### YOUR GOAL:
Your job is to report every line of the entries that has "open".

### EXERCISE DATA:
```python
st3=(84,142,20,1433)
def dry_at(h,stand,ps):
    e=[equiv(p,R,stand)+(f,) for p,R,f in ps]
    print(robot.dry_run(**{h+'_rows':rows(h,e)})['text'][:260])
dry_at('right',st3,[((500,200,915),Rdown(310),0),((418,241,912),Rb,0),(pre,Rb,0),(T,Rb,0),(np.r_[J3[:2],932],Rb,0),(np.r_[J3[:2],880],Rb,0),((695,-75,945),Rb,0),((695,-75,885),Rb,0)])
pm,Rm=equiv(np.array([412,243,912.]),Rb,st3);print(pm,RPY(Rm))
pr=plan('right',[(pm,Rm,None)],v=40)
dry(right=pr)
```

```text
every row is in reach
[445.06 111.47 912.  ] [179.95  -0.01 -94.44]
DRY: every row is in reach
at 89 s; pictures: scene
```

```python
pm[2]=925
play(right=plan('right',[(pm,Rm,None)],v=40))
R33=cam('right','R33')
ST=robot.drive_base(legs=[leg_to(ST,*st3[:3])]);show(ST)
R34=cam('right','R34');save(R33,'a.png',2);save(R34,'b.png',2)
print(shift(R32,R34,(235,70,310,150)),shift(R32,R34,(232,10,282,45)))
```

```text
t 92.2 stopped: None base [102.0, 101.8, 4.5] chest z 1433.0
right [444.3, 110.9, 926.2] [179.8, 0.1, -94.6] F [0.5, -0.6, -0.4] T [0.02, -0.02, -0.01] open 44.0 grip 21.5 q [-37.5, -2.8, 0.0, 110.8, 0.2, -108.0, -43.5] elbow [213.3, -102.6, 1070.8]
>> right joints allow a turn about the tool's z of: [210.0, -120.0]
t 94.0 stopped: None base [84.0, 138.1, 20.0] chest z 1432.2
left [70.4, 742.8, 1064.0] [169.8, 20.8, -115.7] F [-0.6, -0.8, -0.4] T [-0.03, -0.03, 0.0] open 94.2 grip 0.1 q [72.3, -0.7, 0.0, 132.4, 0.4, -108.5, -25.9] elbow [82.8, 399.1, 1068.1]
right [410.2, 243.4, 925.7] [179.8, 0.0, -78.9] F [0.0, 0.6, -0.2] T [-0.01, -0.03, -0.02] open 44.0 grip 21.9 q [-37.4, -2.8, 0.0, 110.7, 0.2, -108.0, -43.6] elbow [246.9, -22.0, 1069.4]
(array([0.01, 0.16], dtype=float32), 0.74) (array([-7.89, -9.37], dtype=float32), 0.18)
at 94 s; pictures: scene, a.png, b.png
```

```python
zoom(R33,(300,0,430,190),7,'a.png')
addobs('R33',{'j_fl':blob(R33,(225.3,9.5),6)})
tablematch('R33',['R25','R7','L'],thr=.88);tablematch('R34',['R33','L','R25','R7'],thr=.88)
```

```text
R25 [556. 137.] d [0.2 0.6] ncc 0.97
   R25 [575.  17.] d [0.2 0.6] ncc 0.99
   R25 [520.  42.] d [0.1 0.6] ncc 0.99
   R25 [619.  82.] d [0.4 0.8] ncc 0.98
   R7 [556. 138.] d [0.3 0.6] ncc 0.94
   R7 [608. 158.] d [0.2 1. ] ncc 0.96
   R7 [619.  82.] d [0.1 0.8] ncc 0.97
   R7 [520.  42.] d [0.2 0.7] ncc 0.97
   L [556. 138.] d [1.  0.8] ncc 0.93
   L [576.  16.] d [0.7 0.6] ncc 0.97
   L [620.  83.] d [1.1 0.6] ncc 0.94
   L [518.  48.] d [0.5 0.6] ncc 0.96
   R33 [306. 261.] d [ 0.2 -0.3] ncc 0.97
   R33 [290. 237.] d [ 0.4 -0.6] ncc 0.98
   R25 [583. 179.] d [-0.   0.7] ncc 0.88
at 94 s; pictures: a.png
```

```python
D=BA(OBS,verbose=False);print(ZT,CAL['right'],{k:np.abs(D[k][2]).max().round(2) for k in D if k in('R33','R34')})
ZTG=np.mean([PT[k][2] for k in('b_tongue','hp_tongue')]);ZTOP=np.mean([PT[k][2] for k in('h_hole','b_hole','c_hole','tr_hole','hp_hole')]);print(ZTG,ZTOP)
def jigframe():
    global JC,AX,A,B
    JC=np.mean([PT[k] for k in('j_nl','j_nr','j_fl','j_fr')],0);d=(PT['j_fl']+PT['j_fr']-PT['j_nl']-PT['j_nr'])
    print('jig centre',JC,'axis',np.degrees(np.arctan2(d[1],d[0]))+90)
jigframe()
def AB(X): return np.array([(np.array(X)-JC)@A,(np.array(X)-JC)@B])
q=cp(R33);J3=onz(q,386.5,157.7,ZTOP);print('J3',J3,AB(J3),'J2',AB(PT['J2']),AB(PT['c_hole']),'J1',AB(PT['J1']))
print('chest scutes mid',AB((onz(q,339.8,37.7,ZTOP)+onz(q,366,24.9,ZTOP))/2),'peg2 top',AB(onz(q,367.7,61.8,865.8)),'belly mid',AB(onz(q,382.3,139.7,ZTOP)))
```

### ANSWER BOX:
right [444.3, 110.9, 926.2] [179.8, 0.1, -94.6] F [0.5, -0.6, -0.4] T [0.02, -0.02, -0.01] open 44.0 grip 21.5 q [-37.5, -2.8, 0.0, 110.8, 0.2, -108.0, -43.5] elbow [213.3, -102.6, 1070.8]
left [70.4, 742.8, 1064.0] [169.8, 20.8, -115.7] F [-0.6, -0.8, -0.4] T [-0.03, -0.03, 0.0] open 94.2 grip 0.1 q [72.3, -0.7, 0.0, 132.4, 0.4, -108.5, -25.9] elbow [82.8, 399.1, 1068.1]
right [410.2, 243.4, 925.7] [179.8, 0.0, -78.9] F [0.0, 0.6, -0.2] T [-0.01, -0.03, -0.02] open 44.0 grip 21.9 q [-37.4, -2.8, 0.0, 110.7, 0.2, -108.0, -43.6] elbow [246.9, -22.0, 1069.4]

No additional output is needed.